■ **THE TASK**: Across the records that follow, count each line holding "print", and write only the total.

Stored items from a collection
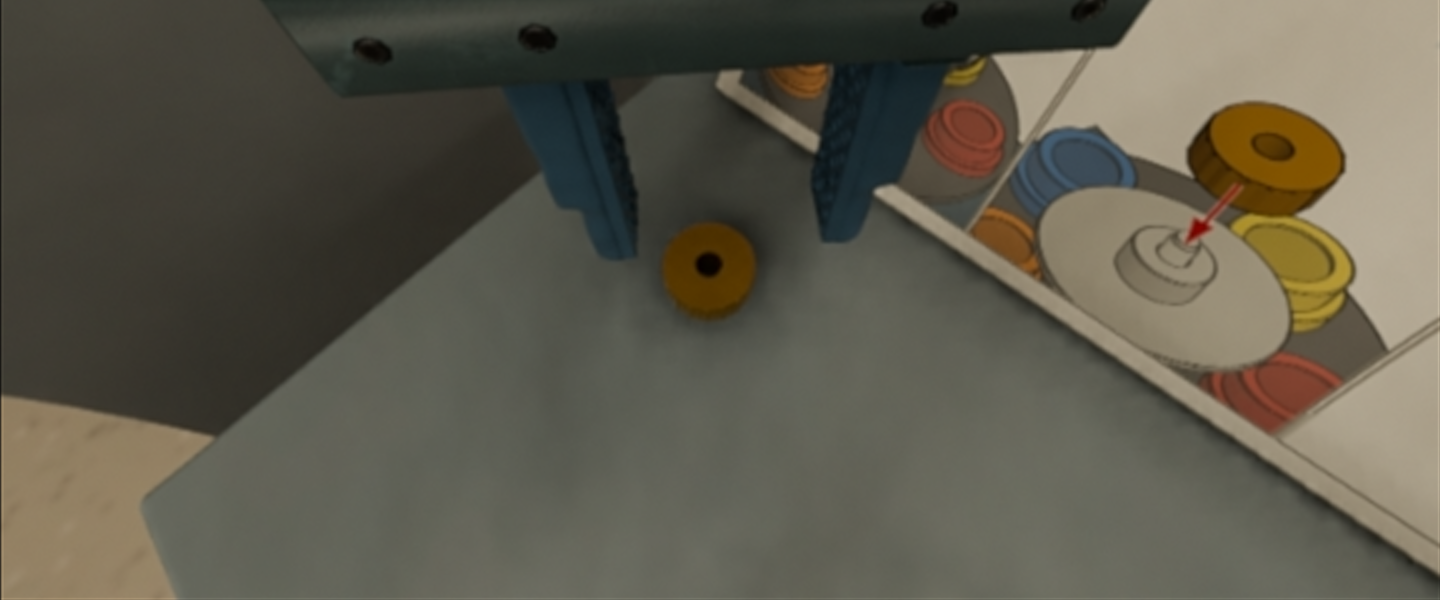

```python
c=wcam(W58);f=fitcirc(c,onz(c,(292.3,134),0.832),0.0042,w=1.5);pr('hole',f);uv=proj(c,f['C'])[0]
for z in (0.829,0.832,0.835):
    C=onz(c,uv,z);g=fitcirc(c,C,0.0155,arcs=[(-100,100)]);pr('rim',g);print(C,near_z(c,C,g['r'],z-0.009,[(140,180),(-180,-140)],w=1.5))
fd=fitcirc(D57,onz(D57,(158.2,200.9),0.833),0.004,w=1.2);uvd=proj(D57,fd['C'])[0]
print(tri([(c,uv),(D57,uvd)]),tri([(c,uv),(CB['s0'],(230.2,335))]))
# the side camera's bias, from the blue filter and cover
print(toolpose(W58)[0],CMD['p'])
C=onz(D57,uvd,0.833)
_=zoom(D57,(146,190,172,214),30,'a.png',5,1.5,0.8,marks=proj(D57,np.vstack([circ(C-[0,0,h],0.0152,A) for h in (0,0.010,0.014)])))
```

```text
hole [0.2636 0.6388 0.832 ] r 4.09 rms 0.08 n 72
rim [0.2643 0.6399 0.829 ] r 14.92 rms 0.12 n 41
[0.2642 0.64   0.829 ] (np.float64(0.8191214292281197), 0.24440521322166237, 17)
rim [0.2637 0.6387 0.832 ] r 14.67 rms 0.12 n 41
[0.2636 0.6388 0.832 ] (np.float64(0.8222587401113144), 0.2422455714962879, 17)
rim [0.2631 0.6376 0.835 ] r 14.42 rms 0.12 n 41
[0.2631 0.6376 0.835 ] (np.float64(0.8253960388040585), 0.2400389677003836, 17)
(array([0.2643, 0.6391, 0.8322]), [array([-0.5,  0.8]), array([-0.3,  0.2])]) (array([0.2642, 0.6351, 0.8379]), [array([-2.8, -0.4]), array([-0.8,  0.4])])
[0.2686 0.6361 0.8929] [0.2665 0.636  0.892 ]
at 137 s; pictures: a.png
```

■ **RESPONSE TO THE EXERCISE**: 3